Freins et leviers à la réhabilitation des friches en Wallonie
Lettre de la CPDT n°62

Le paysage économique wallon a considérablement changé au cours des cinquante dernières années. De nombreuses activités se sont arrêtées ou ont été délocalisées, laissant un nombre important de terrains et de bâtiments à l’abandon ou sous-utilisés. Malgré une politique de réhabilitation volontariste, les friches restent nombreuses, ce qui soulève des questions quant aux facteurs influant sur la réaffectation de ces espaces.

Un article paru dans la Lettre de la CPDT n°62

 

Par le passé, de nombreux sites ont été urbanisés afin d’accueillir des activités qui, aujourd’hui, ont perdu leur raison d’être ou ont été transférées vers de nouvelles implantations. Ces sites nécessitent une réflexion sur leur devenir et sur leur meilleure réaffectation possible dans l’espace et le temps.
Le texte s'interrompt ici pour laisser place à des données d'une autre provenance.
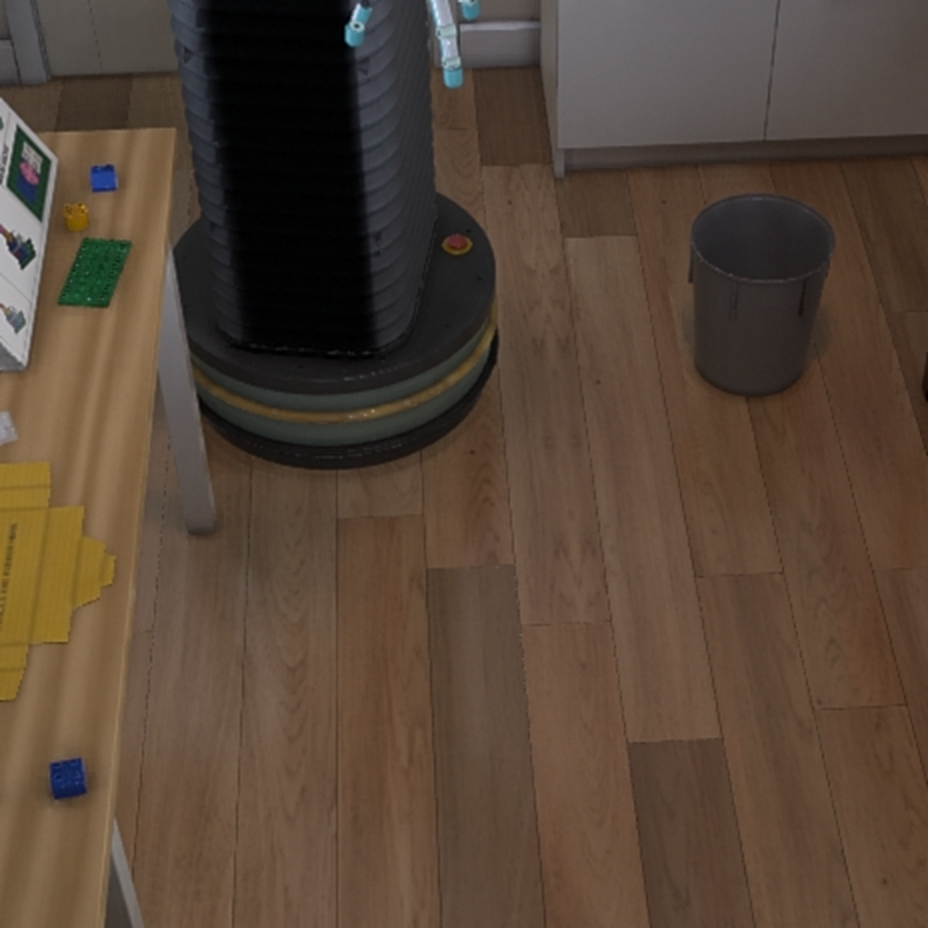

La réhabilitation des friches fait sens avec les orientations politiques de la Wallonie qui s’est fixée comme objectif d’encourager la gestion parcimonieuse des sols et la reconstruction de la « ville sur la ville » en s’appuyant sur le concept d’ « optimisation spatiale » qui vise à une utilisation plus efficiente du sol. Les friches représentent un gisement foncier essentiel pour atteindre les objectifs fixés par le gouvernement wallon et sont la clé d’une transition plus globale qu’il convient de saisir. Ces réflexions doivent cependant s’appuyer sur une connaissance tant des sites désaffectés que de leur potentiel de recomposition territoriale.
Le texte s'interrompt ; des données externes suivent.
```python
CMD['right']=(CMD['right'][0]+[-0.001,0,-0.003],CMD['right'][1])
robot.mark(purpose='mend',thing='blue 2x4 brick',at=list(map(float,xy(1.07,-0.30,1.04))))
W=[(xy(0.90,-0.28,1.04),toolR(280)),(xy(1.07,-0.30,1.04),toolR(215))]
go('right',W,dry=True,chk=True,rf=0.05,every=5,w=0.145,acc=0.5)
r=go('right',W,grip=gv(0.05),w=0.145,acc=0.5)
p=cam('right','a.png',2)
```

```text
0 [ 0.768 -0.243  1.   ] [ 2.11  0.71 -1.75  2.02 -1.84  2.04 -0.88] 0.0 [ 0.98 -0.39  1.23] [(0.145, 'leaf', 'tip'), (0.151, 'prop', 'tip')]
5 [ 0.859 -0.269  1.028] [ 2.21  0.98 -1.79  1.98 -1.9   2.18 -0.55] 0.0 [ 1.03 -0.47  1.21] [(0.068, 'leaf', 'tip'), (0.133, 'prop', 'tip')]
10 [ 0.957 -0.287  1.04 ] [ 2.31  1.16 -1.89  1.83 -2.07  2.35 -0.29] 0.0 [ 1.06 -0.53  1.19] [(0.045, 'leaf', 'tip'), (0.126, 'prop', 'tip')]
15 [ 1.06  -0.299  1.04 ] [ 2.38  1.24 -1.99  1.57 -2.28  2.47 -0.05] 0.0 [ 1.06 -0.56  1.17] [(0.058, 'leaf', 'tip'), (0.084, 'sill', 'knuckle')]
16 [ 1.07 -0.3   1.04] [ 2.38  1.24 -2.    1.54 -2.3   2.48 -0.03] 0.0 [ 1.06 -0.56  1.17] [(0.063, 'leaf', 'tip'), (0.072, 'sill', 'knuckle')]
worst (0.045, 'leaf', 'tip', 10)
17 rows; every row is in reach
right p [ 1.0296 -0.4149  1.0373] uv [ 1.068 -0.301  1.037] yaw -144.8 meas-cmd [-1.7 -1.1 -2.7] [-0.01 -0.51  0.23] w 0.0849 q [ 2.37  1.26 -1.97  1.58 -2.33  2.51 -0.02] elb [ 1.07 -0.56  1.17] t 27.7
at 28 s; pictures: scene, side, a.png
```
Au 1er janvier 2020, la Wallonie comptait 2 287 sites (représentant 3 809 hectares) répertoriés dans l’inventaire des SAR de fait¹  réalisé par la Région. Ils sont majoritairement localisés le long du sillon Sambre-et-Meuse mais l’ensemble des communes est concerné par le phénomène. La province la plus touchée en termes de superficie est la province de Hainaut avec 1 825 ha. C’est aussi celle qui comprend le plus grand nombre de sites (863). La province de Liège est également caractérisée par un grand nombre de sites (695) mais la superficie totale absolue est bien moins grande (786 ha). A contrario, les provinces du Brabant wallon, de Namur et de Luxembourg sont caractérisées par des sites moins nombreux (entre 100 et 300) et généralement de plus petite taille (IWEPS, Sites à réaménager, 2021).

 

Freins et leviers

La CPDT a examiné les processus de réhabilitation de friches en Wallonie afin de comprendre, d’une part, les principaux freins tels que la complexité des procédures, les contraintes techniques, la faisabilité économique ou encore, l’acceptabilité des projets et, d’autre part, les facteurs favorables à leur mise en œuvre.
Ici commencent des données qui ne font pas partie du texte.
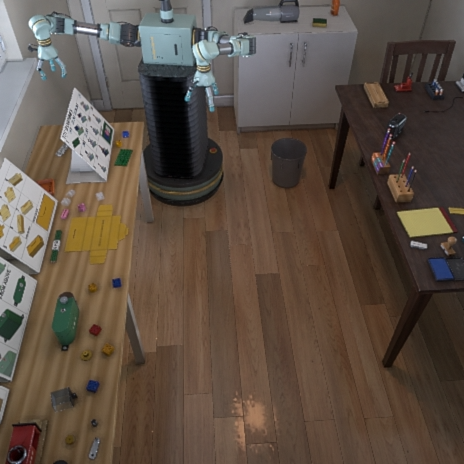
Pour établir ces constats, l’équipe de recherche a dressé une revue de la littérature existante et a mené des entretiens avec des acteurs clés actifs dans des projets de réaménagement de friches : des intercommunales de développement économiques, différentes directions du service public de Wallonie, la SPAQUE², l’union des villes et communes de Wallonie ou encore des acteurs privés.

L’analyse de la littérature et des résultats issus des entretiens ont fait émerger des freins et leviers qui ont été regroupés en cinq thématiques majeures des processus de réhabilitation.

Les premiers résultats obtenus par la recherche « Réhabilitation des friches » sont compilés au sein d’une pré-liste consultable en annexe du rapport final de 2022 disponible sur le site de la CPDT³.

 

Cinq thématiques avec leurs freins et moteurs à considérer dans le processus de réhabilitation d’une friche

Le foncier

Cette première composante s’intéresse à la question de la maîtrise foncière du site, de son attractivité territoriale et de sa localisation.

Un élément central est l’importance de la maîtrise foncière. Différentes modalités d’acquisition publique existent dont l’acquisition à l’amiable qui est à privilégier. Cependant, dans de nombreuses situations, l’accès au foncier est complexe et il n’est pas rare d’être confronté à des comportements allant de la rétention à la spéculation de la part des propriétaires. Certains terrains peuvent également être fortement morcelés et/ou détenus par plusieurs propriétaires, dans certains cas en indivision, compliquant davantage la procédure d’acquisition. Le recours à la préemption et/ou à l’expropriation doit être appréhendé avec beaucoup de discernement en raison de l’incertitude juridique, de la longueur des procédures et du montant des indemnités à verser aux propriétaires rendant l’équilibre économique de la reconversion complexe.

En ce qui concerne le coût d’acquisition du terrain, plusieurs pistes sont envisageables en lieu et place de l’achat immédiat. L’achat conditionné à l’obtention de permis, la renonciation au droit d’accession (RDA), le droit de superficie et d’emphytéose ou bien encore le portage de terrain par un organisme tiers sont autant de pistes d’action à envisager. Ces mécanismes sont analysés actuellement dans le cadre du benchmark « bonnes pratiques ».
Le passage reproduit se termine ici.